Однако Ричарду не пришлось долго выдерживать наплыва людского внимания, ведь в обычном своем углу сидел Белл, а подле него — божественная, недоступная и от этого еще нестерпимей желанная Урсула Бентли. Пульс Ричарда учащенно забился — лысый тип в тренчкоте был забыт в тот же миг. Тодд Рейзер тоже был с ними, равно как и прочие прихлебатели. Прозрачные черные глаза Белла встретились с глазами Ричарда с расстояния десяти метров — с крошечного стеклянного горизонта, образованного краем бокала мартини, который держал в руках Белл. Белл поднял палец и постучал им ровнехонько по центру собственного лба. Это был фирменный жест Белла — во всяком случае, один из. Он означал: «Можешь приблизиться»… или, точнее: «Пожалуй, я снизойду до общения с тобой». Ричард поспешил к нему.
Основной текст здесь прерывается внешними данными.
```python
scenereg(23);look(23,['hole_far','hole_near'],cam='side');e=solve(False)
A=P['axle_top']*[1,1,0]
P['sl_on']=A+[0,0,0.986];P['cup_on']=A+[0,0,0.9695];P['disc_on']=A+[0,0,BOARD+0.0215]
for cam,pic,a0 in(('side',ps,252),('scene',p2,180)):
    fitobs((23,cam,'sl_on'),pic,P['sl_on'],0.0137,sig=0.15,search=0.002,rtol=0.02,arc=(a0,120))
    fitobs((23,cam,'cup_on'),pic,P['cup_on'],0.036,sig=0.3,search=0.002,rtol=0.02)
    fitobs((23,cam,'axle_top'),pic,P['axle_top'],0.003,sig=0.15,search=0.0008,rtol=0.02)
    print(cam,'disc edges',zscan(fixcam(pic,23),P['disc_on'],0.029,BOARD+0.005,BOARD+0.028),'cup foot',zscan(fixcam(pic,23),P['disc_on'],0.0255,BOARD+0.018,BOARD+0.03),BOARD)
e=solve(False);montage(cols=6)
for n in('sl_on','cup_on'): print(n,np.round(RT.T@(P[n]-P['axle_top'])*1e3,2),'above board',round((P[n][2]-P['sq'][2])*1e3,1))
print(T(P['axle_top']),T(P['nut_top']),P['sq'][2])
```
Разумеется, об одной группе посетителей клуба я не упомянул выше. О той самой, малозначительным членом которой и являлся Ричард. А именно: поденщиков от журналистики, ибо если и был raison d^etre [2] клуба «Силинк», то лишь в генерировании темной и сырой атмосферы, столь плодотворной для грибницы полуночных сплетен. Словом, сырой погреб большого города.
Соотношение поденщиков от журналистики и прочих посетителей клуба составляло приблизительно один к одному. О нет, то не были журналисты с принципами или закаленные в боях репортеры. Никто и не думал о том, чтобы не так сильно нагибаться над барной стойкой, дабы ослабить давление на шрам от заряда шрапнели, настигшей его, когда он освещал Балканский кризис. Никто не кучковался в уголке, чтобы на полном серьезе изложить остальным, что она думает по поводу неокейнсианских тенденций в деятельности Министерства финансов (в частности, в новых ограничениях на выдачу займов в государственном секторе экономики). Абсолютно ничего похожего.
2
Разумное основание, смысл (существования) (фр.).
Поденщики от массмедиа, собиравшиеся в «Силинке» потрепаться в баре, потрескать в ресторане, «повтыкать» в телевизионной, попинать мяч в комнате для игры в настольный футбол и поплестись в сортир — занюхать щепотку «порошка», занимали совершенно иную нишу в пищевой цепи массовой культуры. Они промышляли передачей избитого, трансляцией банального и распространением никому не нужного. Они писали статьи о статьях, делали телепрограммы о телепрограммах и комментировали чужие высказывания. Они вращались в самых поверхностных, самых тонких и эфемерных слоях околокультурной рефлексии, постоянно разыгрывая диалоги общества с совестью, безусловно, имевшие резонанс — но не громче, чем от постукивания скрепкой по одноразовой тарелочке из фольги.